А незадолго до прибытия Руматы великолепно законспирированный
друг-конфидент кайсанского тирана (Джереми Тафнат, специалист по истории
земельных реформ) вдруг ни с того ни с сего произвел дворцовый переворот,
узурпировал власть, в течение двух месяцев пытался внедрить Золотой Век,
упорно не отвечая на яростные запросы соседей и Земли, заслужил славу
сумасшедшего, счастливо избежал восьми покушений, был, наконец, похищен
аварийной командой сотрудников Института и на подводной лодке переправлен
на островную базу у Южного полюса...
- Подумать только! - пробормотал Румата. - До сих пор вся Земля
воображает, что самыми сложными проблемами занимается нуль-физика...
Дон Кондор поднял голову.
- О, наконец-то! - сказал он негромко.
Зацокали копыта, злобно и визгливо заржал хамахарский жеребец,
послышалось энергичное проклятье с сильным ируканским акцентом. В дверях
появился дон Гуг, старший постельничий его светлости герцога Ируканского,
толстый, румяный, с лихо вздернутыми усами, с улыбкой до ушей, с
маленькими веселыми глазками под буклями каштанового парика. И снова
Румата сделал движение броситься и обнять, потому что это же был Пашка, но
дон Гуг вдруг подобрался, на толстощекой физиономии появилась сладкая
приторность, он слегка согнулся в поясе, прижал шляпу к груди и вытянул
губы дудкой. Румата вскользь поглядел на Александра Васильевича. Александр
Васильевич исчез. На скамье сидел Генеральный судья и Хранитель больших
печатей - раздвинув ноги, уперев левую руку в бок, а правой держась за
эфес золоченого меча.
- Вы сильно опоздали, дон Гуг, - сказал он неприятным голосом.
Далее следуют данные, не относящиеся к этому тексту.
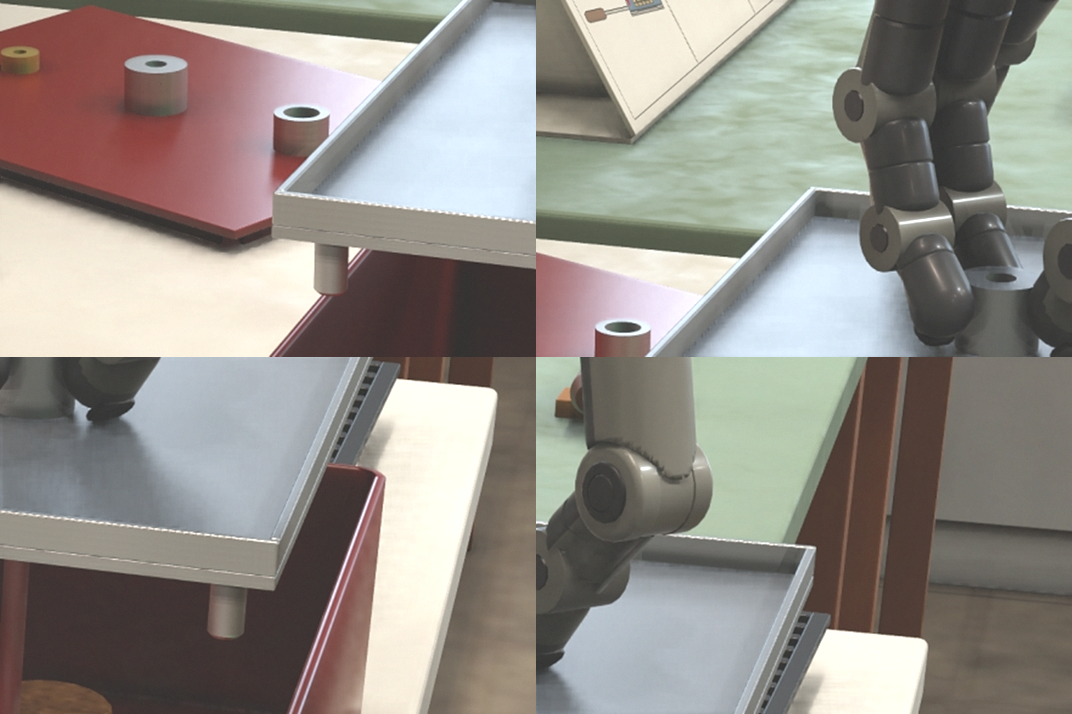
- Тысяча извинений! - вскричал дон Гуг, плавно приближаясь к столу. -
Клянусь рахитом моего герцога, совершенно непредвиденные обстоятельства!
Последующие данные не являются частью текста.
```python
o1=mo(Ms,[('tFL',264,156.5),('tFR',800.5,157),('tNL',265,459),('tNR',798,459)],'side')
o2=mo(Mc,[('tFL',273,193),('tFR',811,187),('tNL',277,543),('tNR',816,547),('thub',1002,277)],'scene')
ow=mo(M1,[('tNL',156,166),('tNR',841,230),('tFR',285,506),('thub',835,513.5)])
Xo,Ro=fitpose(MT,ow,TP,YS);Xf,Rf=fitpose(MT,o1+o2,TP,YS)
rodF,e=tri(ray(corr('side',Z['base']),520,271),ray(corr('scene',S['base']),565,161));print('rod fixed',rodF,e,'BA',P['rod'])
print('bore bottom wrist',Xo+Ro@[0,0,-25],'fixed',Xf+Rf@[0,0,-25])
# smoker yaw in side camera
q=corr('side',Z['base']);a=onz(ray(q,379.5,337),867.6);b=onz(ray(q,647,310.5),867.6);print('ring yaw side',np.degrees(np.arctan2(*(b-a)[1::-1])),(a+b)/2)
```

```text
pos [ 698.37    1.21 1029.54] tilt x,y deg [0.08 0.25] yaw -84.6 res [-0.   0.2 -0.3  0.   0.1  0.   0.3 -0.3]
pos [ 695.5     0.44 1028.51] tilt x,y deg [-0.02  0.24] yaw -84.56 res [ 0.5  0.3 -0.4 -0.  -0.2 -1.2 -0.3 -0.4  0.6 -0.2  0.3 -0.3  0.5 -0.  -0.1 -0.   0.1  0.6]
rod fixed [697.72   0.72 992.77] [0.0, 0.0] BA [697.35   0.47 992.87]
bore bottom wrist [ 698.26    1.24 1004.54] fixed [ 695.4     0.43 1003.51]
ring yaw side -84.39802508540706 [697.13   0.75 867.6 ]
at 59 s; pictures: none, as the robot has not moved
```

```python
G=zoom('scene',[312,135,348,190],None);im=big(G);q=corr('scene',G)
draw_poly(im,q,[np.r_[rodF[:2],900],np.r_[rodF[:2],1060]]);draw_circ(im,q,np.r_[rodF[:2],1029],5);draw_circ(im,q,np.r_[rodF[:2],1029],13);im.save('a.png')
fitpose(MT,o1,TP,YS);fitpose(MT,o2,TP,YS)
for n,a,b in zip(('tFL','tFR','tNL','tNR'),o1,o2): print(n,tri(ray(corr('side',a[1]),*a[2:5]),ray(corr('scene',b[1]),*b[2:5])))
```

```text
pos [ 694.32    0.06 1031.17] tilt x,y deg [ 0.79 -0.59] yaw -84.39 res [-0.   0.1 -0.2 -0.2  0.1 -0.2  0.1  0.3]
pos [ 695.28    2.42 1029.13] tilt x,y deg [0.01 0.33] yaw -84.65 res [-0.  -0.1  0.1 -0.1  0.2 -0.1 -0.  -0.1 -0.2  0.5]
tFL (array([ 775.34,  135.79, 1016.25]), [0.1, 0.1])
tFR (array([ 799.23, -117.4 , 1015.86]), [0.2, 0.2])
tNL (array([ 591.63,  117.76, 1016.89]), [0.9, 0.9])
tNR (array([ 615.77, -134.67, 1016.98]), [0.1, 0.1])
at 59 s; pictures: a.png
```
Меня четырежды останавливал патруль его величества короля Арканарского, и
я дважды дрался с какими-то хамами. - Он изящно поднял левую руку,
обмотанную окровавленной тряпкой. - Кстати, благородные доны, чей это
вертолет позади избы?
- Это мой вертолет, - сварливо сказал дон Кондор. - У меня нет
времени для драк на дорогах.
Дон Гуг приятно улыбнулся и, усевшись верхом на скамью, сказал:
- Итак, благородные доны, мы вынуждены констатировать, что
высокоученый доктор Будах таинственным образом исчез где-то между
ируканской границей и Урочищем Тяжелых Мечей...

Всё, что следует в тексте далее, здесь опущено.